ED III (Pre-Sargonic)  2450-2350 mix of archaic and 
cuneiform signs
Sargonic = 
Old Akkadian
2350-2200 first empire About a dozen exercise tablets. 
Ur III  2100-2000 state control  c. 100000 tablets, about 45000 published,
mostly economic documents.

There are many problems with third millennium chronology.  Where the sources are abundant, we often have a detailed and precise relative chronology, without necessarily being able to translate this into a secure absolute chronology.

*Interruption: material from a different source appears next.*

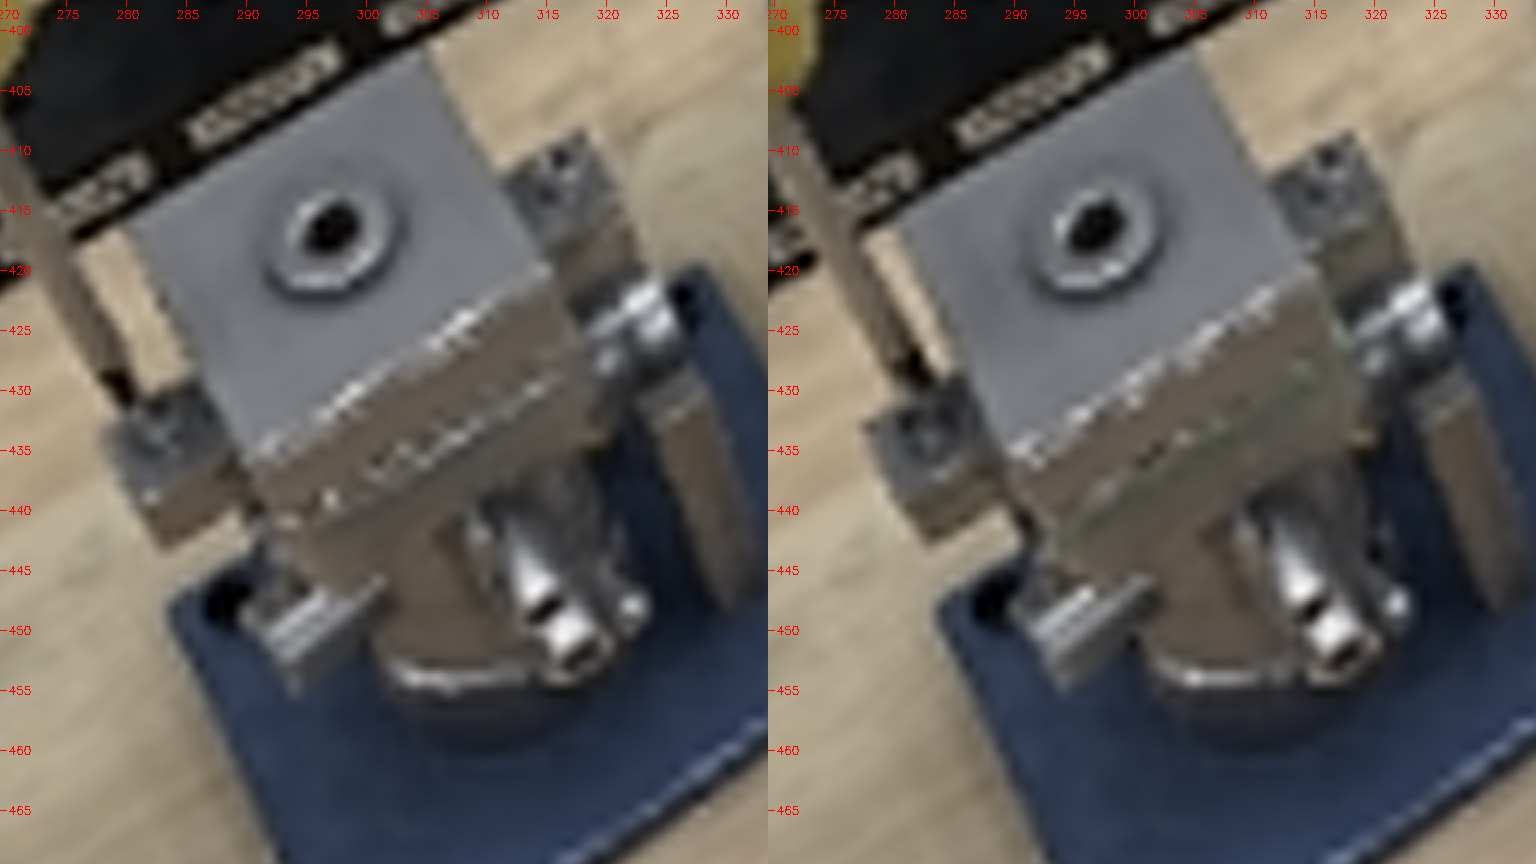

That is, we know what order events happened and how long they took, but we may not be able to assign dates in our dating system.  Of course, for those periods where we have few primary sources, an absolute chronology can be even more difficult to obtain. In addition to the problems of dating, periodization in third millennium Mesopotamia is complicated by the varying terminology and concerns coming from different disciplines: there are archaeological levels and type-sites; historical periods derived from literature and political and economic documents, and linguistic periods determined by philological criteria.  The table above is intended to give only an approximate and outline periodization, sufficient for the purposes of this survey.  A good recent discussion of some of the problems in Near Eastern chronology, accompanied by many references, is in A. Kuhrt, The Ancient Near East c. 3000-330 BC, Routledge, 1995, pp. 8-72.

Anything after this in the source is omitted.